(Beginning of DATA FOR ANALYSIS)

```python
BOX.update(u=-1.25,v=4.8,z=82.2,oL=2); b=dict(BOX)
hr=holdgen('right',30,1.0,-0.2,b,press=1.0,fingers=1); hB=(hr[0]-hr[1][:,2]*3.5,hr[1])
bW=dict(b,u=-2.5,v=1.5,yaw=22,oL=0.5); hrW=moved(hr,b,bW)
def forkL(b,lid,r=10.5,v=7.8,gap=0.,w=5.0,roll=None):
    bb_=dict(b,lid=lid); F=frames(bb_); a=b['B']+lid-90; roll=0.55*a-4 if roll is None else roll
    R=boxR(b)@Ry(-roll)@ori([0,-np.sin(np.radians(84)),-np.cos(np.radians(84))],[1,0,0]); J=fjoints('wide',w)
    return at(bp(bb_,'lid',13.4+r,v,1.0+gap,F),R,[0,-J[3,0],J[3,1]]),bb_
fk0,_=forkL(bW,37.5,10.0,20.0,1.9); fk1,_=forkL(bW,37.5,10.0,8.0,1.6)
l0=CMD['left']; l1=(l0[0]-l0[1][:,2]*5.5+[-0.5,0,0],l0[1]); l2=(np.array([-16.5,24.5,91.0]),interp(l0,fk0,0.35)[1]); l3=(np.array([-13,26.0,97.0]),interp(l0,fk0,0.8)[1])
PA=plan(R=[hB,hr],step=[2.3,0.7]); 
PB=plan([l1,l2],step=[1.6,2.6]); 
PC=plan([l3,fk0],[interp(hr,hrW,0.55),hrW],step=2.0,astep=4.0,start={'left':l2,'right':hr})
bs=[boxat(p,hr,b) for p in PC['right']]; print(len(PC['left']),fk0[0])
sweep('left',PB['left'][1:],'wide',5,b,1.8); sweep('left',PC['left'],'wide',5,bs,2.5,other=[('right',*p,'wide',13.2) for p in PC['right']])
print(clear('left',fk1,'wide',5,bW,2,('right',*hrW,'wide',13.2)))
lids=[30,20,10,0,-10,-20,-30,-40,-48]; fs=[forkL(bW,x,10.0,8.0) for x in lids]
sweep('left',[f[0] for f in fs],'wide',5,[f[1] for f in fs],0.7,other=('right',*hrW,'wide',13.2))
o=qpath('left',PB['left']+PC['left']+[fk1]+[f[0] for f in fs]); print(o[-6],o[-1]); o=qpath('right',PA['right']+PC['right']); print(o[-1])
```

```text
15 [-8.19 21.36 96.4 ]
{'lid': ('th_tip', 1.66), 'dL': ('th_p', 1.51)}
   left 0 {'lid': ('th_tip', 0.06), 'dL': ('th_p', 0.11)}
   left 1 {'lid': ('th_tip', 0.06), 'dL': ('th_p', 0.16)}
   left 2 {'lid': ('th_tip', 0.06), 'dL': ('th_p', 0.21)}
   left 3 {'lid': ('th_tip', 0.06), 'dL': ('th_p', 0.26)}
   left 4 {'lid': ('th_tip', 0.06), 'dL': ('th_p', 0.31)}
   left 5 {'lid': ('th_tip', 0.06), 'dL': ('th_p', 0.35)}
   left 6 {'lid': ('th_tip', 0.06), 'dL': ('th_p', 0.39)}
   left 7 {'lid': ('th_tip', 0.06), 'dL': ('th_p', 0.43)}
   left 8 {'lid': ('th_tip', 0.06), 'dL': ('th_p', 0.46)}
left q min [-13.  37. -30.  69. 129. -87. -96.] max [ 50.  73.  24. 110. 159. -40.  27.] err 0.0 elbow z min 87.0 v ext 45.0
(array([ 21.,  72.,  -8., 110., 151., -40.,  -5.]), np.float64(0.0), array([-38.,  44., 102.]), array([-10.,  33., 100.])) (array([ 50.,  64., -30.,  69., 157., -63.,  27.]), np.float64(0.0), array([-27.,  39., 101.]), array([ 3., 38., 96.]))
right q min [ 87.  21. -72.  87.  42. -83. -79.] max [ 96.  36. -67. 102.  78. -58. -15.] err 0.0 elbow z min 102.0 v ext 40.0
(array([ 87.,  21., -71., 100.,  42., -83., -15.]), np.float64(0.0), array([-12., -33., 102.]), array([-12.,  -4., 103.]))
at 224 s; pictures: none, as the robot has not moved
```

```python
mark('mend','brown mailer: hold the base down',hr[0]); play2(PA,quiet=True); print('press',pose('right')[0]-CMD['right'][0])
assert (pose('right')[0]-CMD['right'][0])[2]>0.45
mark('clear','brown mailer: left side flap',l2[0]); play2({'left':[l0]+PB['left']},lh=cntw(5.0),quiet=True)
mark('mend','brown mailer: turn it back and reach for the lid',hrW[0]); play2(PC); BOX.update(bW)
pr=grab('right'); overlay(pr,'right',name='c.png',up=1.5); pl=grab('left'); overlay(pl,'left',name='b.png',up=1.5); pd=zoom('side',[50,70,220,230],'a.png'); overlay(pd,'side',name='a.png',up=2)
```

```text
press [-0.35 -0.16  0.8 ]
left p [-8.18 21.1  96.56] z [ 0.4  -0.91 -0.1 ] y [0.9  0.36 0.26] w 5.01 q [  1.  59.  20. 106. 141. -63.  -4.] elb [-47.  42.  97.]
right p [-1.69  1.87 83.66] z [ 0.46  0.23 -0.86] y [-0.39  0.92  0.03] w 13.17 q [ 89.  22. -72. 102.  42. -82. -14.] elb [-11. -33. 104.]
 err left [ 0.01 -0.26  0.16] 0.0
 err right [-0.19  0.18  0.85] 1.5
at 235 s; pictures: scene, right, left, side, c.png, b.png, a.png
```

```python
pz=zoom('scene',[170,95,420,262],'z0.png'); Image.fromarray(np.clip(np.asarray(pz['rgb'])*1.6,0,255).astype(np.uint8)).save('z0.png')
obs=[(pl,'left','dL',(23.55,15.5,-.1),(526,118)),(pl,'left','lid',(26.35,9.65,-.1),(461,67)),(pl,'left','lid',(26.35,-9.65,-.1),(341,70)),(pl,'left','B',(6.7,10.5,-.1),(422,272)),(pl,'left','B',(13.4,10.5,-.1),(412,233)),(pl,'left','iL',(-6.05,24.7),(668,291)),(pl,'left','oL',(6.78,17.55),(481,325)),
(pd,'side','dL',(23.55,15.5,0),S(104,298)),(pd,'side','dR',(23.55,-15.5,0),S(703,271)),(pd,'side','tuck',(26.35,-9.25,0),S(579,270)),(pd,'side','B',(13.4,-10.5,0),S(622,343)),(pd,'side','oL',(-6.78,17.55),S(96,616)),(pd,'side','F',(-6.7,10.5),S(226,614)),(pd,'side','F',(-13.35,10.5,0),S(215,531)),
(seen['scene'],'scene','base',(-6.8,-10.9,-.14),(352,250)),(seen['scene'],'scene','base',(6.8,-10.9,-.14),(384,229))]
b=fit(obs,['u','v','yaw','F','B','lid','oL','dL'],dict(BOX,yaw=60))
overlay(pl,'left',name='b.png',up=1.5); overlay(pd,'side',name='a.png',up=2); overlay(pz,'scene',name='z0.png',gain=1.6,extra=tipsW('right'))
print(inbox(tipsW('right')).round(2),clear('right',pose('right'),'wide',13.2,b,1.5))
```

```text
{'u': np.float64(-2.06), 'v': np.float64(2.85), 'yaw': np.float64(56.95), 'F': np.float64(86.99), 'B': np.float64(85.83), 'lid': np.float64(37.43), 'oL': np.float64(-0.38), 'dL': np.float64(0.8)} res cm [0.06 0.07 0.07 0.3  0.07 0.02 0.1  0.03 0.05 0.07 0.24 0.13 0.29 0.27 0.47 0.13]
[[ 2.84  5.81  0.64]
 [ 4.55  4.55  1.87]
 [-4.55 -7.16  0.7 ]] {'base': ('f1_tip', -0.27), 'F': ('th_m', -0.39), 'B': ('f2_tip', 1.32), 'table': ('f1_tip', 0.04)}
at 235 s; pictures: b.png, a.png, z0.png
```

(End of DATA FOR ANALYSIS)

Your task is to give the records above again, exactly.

```python
BOX.update(u=-1.25,v=4.8,z=82.2,oL=2); b=dict(BOX)
hr=holdgen('right',30,1.0,-0.2,b,press=1.0,fingers=1); hB=(hr[0]-hr[1][:,2]*3.5,hr[1])
bW=dict(b,u=-2.5,v=1.5,yaw=22,oL=0.5); hrW=moved(hr,b,bW)
def forkL(b,lid,r=10.5,v=7.8,gap=0.,w=5.0,roll=None):
    bb_=dict(b,lid=lid); F=frames(bb_); a=b['B']+lid-90; roll=0.55*a-4 if roll is None else roll
    R=boxR(b)@Ry(-roll)@ori([0,-np.sin(np.radians(84)),-np.cos(np.radians(84))],[1,0,0]); J=fjoints('wide',w)
    return at(bp(bb_,'lid',13.4+r,v,1.0+gap,F),R,[0,-J[3,0],J[3,1]]),bb_
fk0,_=forkL(bW,37.5,10.0,20.0,1.9); fk1,_=forkL(bW,37.5,10.0,8.0,1.6)
l0=CMD['left']; l1=(l0[0]-l0[1][:,2]*5.5+[-0.5,0,0],l0[1]); l2=(np.array([-16.5,24.5,91.0]),interp(l0,fk0,0.35)[1]); l3=(np.array([-13,26.0,97.0]),interp(l0,fk0,0.8)[1])
PA=plan(R=[hB,hr],step=[2.3,0.7]); 
PB=plan([l1,l2],step=[1.6,2.6]); 
PC=plan([l3,fk0],[interp(hr,hrW,0.55),hrW],step=2.0,astep=4.0,start={'left':l2,'right':hr})
bs=[boxat(p,hr,b) for p in PC['right']]; print(len(PC['left']),fk0[0])
sweep('left',PB['left'][1:],'wide',5,b,1.8); sweep('left',PC['left'],'wide',5,bs,2.5,other=[('right',*p,'wide',13.2) for p in PC['right']])
print(clear('left',fk1,'wide',5,bW,2,('right',*hrW,'wide',13.2)))
lids=[30,20,10,0,-10,-20,-30,-40,-48]; fs=[forkL(bW,x,10.0,8.0) for x in lids]
sweep('left',[f[0] for f in fs],'wide',5,[f[1] for f in fs],0.7,other=('right',*hrW,'wide',13.2))
o=qpath('left',PB['left']+PC['left']+[fk1]+[f[0] for f in fs]); print(o[-6],o[-1]); o=qpath('right',PA['right']+PC['right']); print(o[-1])
```

```text
15 [-8.19 21.36 96.4 ]
{'lid': ('th_tip', 1.66), 'dL': ('th_p', 1.51)}
   left 0 {'lid': ('th_tip', 0.06), 'dL': ('th_p', 0.11)}
   left 1 {'lid': ('th_tip', 0.06), 'dL': ('th_p', 0.16)}
   left 2 {'lid': ('th_tip', 0.06), 'dL': ('th_p', 0.21)}
   left 3 {'lid': ('th_tip', 0.06), 'dL': ('th_p', 0.26)}
   left 4 {'lid': ('th_tip', 0.06), 'dL': ('th_p', 0.31)}
   left 5 {'lid': ('th_tip', 0.06), 'dL': ('th_p', 0.35)}
   left 6 {'lid': ('th_tip', 0.06), 'dL': ('th_p', 0.39)}
   left 7 {'lid': ('th_tip', 0.06), 'dL': ('th_p', 0.43)}
   left 8 {'lid': ('th_tip', 0.06), 'dL': ('th_p', 0.46)}
left q min [-13.  37. -30.  69. 129. -87. -96.] max [ 50.  73.  24. 110. 159. -40.  27.] err 0.0 elbow z min 87.0 v ext 45.0
(array([ 21.,  72.,  -8., 110., 151., -40.,  -5.]), np.float64(0.0), array([-38.,  44., 102.]), array([-10.,  33., 100.])) (array([ 50.,  64., -30.,  69., 157., -63.,  27.]), np.float64(0.0), array([-27.,  39., 101.]), array([ 3., 38., 96.]))
right q min [ 87.  21. -72.  87.  42. -83. -79.] max [ 96.  36. -67. 102.  78. -58. -15.] err 0.0 elbow z min 102.0 v ext 40.0
(array([ 87.,  21., -71., 100.,  42., -83., -15.]), np.float64(0.0), array([-12., -33., 102.]), array([-12.,  -4., 103.]))
at 224 s; pictures: none, as the robot has not moved
```

```python
mark('mend','brown mailer: hold the base down',hr[0]); play2(PA,quiet=True); print('press',pose('right')[0]-CMD['right'][0])
assert (pose('right')[0]-CMD['right'][0])[2]>0.45
mark('clear','brown mailer: left side flap',l2[0]); play2({'left':[l0]+PB['left']},lh=cntw(5.0),quiet=True)
mark('mend','brown mailer: turn it back and reach for the lid',hrW[0]); play2(PC); BOX.update(bW)
pr=grab('right'); overlay(pr,'right',name='c.png',up=1.5); pl=grab('left'); overlay(pl,'left',name='b.png',up=1.5); pd=zoom('side',[50,70,220,230],'a.png'); overlay(pd,'side',name='a.png',up=2)
```

```text
press [-0.35 -0.16  0.8 ]
left p [-8.18 21.1  96.56] z [ 0.4  -0.91 -0.1 ] y [0.9  0.36 0.26] w 5.01 q [  1.  59.  20. 106. 141. -63.  -4.] elb [-47.  42.  97.]
right p [-1.69  1.87 83.66] z [ 0.46  0.23 -0.86] y [-0.39  0.92  0.03] w 13.17 q [ 89.  22. -72. 102.  42. -82. -14.] elb [-11. -33. 104.]
 err left [ 0.01 -0.26  0.16] 0.0
 err right [-0.19  0.18  0.85] 1.5
at 235 s; pictures: scene, right, left, side, c.png, b.png, a.png
```

```python
pz=zoom('scene',[170,95,420,262],'z0.png'); Image.fromarray(np.clip(np.asarray(pz['rgb'])*1.6,0,255).astype(np.uint8)).save('z0.png')
obs=[(pl,'left','dL',(23.55,15.5,-.1),(526,118)),(pl,'left','lid',(26.35,9.65,-.1),(461,67)),(pl,'left','lid',(26.35,-9.65,-.1),(341,70)),(pl,'left','B',(6.7,10.5,-.1),(422,272)),(pl,'left','B',(13.4,10.5,-.1),(412,233)),(pl,'left','iL',(-6.05,24.7),(668,291)),(pl,'left','oL',(6.78,17.55),(481,325)),
(pd,'side','dL',(23.55,15.5,0),S(104,298)),(pd,'side','dR',(23.55,-15.5,0),S(703,271)),(pd,'side','tuck',(26.35,-9.25,0),S(579,270)),(pd,'side','B',(13.4,-10.5,0),S(622,343)),(pd,'side','oL',(-6.78,17.55),S(96,616)),(pd,'side','F',(-6.7,10.5),S(226,614)),(pd,'side','F',(-13.35,10.5,0),S(215,531)),
(seen['scene'],'scene','base',(-6.8,-10.9,-.14),(352,250)),(seen['scene'],'scene','base',(6.8,-10.9,-.14),(384,229))]
b=fit(obs,['u','v','yaw','F','B','lid','oL','dL'],dict(BOX,yaw=60))
overlay(pl,'left',name='b.png',up=1.5); overlay(pd,'side',name='a.png',up=2); overlay(pz,'scene',name='z0.png',gain=1.6,extra=tipsW('right'))
print(inbox(tipsW('right')).round(2),clear('right',pose('right'),'wide',13.2,b,1.5))
```

```text
{'u': np.float64(-2.06), 'v': np.float64(2.85), 'yaw': np.float64(56.95), 'F': np.float64(86.99), 'B': np.float64(85.83), 'lid': np.float64(37.43), 'oL': np.float64(-0.38), 'dL': np.float64(0.8)} res cm [0.06 0.07 0.07 0.3  0.07 0.02 0.1  0.03 0.05 0.07 0.24 0.13 0.29 0.27 0.47 0.13]
[[ 2.84  5.81  0.64]
 [ 4.55  4.55  1.87]
 [-4.55 -7.16  0.7 ]] {'base': ('f1_tip', -0.27), 'F': ('th_m', -0.39), 'B': ('f2_tip', 1.32), 'table': ('f1_tip', 0.04)}
at 235 s; pictures: b.png, a.png, z0.png
```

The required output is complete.